C’è
una bellissima immagine di Luigi Pirandello in un romanzo, che si chiama I
vecchi e i giovani, scritto nel primo decennio del Novecento, che come dice lo
stesso Pirandello è << amarissimo e popoloso romanzo, ov’è racchiuso il
dramma della mia generazione >>. Pirandello parla di sé e del rapporto
dei giovani come lui con i vecchi, e usa una bellissima immagine: il giovane
sente di essere arrivato << a vendemmia già fatta >>; oppure, come
dirà nell’Enrico IV, un altro grande dramma legato a questa sua condizione
identitaria, << capisce (…) che sarebbe arrivato con una fame da lupo a
un banchetto già bell’e sparecchiato >>. Entrambe le immagini possono ben
essere, ancora oggi, l’emblema del rapporto tra le generazioni.
E allora è venuto
il momento di rompere tutto,
le nostre
famiglie, gli armadi, le chiese,
i notai, i banchi
di scuola, i parenti, le 128,
trasformare in
coraggio la rabbia che è dentro di noi.
(...)
E allora ci siamo
sentiti insicuri e stravolti
Come reduci laceri
e stanchi, come inutili eroi,
con le bende
perdute per strada e le fasce sui volti,
già a vent’anni
siam qui a raccontare ai nipoti che noi …
Non
è una poesia, ma è il testo di una canzone del 1976 di Giorgio Gaber, che si
intitola I reduci.
L’educazione
è uno dei modi attraverso i quali gli adulti trasmettono ai giovani valori,
comportamenti e rappresentazioni del mondo. Crediamo che il problema sia che
questa catena intergenerazionale si sia interrotta con l’inizio di questo
secolo. Nella cosiddetta Seconda Innaturale Nietzsche sostiene che ci sono tre
modi di fare storia: quella monumentale (i grandi monumenti che però non
comunicano nulla), quella antiquaria (le date da imparare a memoria) e quella critica,
che gli adulti non hanno più voglia di fare. Abbiamo smesso di raccontare la
storia e abbiamo cominciato a raccontare storie. Abbiamo creduto alla menzogna
che raccontiamo ai giovani – la frase killer – che << è sempre stato così
>>.
Noi
adulti siamo entrati nel 21° secolo << come reduci laceri e stanchi, come
inutili eroi >>. Gli ebrei dicono che il passato è davanti, perché lo si
conosce, mentre si cammina all’indietro verso il futuro. Ha una logica, perché
il futuro non lo vediamo. Walter Benjamin, ispirato dal quadro di Klee Angelus
novus, scrisse un famosissimo aforisma di filosofia della storia su questo
fatto: un angelo che si allontana dal passato verso il futuro. Quest’inversione
è importante: io guardo il passato che mi serve per orientarmi nel futuro, che
però è dietro le spalle per cui può sempre sorprendermi.
Il
Novecento era il secolo della trascendenza, del guardare oltre, in cui si
diceva ai ragazzi che << forse è sempre stato così, ma non sarà sempre
così >>. Questo è il senso della passione politica del Novecento. Noi
adulti siamo nel passato, si configura un baratro tra noi e i ragazzi: meno
male. Noi non vogliamo assomigliare ai ragazzi, e non perché non li apprezziamo
e non siano persone meravigliose, ma perché siamo diversi. Cosa imparerebbero
da noi se fossimo uguali a loro ?
Ma
chi glielo va a dire a quel tale che veste sempre jeans e felpe, quando non
mette giubbotti della polizia? Perennemente sui social a mangiare nutella e
scimmiottare il “giovanilese”. E va a vedere Dumbo con una ventenne che non è
sua figlia. Ma quanti anni avrà? Non sono affari nostri dirà qualcuno. Ennò!

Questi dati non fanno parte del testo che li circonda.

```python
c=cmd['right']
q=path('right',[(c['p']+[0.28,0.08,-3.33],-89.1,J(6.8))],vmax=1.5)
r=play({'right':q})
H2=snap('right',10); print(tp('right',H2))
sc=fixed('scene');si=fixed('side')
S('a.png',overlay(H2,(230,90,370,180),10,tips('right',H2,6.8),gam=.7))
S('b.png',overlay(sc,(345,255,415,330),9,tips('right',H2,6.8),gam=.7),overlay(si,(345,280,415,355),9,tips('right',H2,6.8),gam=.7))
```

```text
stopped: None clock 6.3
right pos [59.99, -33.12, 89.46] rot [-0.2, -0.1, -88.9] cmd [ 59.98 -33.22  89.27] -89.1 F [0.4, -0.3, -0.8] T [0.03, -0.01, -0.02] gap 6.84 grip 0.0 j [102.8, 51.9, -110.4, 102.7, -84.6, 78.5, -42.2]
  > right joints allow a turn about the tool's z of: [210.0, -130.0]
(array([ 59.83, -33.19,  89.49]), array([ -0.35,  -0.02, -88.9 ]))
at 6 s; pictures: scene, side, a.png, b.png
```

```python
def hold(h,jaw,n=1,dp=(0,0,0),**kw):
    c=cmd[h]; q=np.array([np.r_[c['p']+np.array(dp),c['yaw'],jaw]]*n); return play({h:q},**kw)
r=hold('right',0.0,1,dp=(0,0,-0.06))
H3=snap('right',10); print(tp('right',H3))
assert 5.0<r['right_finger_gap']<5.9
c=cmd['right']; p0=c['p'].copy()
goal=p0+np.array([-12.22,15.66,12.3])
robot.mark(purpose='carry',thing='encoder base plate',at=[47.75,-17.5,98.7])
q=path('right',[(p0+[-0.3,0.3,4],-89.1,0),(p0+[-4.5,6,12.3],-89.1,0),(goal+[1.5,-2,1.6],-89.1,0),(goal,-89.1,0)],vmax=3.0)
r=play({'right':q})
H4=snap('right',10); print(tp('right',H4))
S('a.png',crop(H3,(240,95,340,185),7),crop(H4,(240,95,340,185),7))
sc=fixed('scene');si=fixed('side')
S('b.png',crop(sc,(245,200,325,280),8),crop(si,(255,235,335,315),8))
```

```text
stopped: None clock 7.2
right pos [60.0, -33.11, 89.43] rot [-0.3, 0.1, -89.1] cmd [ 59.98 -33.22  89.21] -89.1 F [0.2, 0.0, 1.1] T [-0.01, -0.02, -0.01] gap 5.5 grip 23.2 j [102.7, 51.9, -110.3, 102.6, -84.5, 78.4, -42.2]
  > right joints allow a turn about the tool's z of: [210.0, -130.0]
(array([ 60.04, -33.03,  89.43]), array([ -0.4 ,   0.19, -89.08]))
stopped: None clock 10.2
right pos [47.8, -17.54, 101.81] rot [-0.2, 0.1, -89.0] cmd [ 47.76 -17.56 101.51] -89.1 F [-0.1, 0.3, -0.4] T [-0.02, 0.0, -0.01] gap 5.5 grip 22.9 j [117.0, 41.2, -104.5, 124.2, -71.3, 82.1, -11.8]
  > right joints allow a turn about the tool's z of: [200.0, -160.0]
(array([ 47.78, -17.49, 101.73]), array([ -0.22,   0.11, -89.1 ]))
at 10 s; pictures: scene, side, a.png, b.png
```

Sono affari nostri, purtroppo. Ma confessiamo che non vediamo l’ora che
smettano di essere affari nostri.
p.
s.
Stavolta
dobbiamo farci perdonare parecchio. Abbiamo scomodato giganti della letteratura,
della canzone, della filosofia e della sociologia. Ma non sempre ciò che si
vuole dire può essere semplificato, accorciato e buono per tutti gli usi. A
volte è indispensabile soffermarsi e capire. E allora permetteteci un’ultimo
consiglio: rileggiamo Gennariello nelle Lettere luterane di Pasolini. Ancora,
dirà qualcuno. Essì, se vogliamo sforzarci di capire dobbiamo leggere, e
guardare avanti, al passato. Dimenticavamo: il titolo di questo editoriale lo
dobbiamo a Vittorio Gassman.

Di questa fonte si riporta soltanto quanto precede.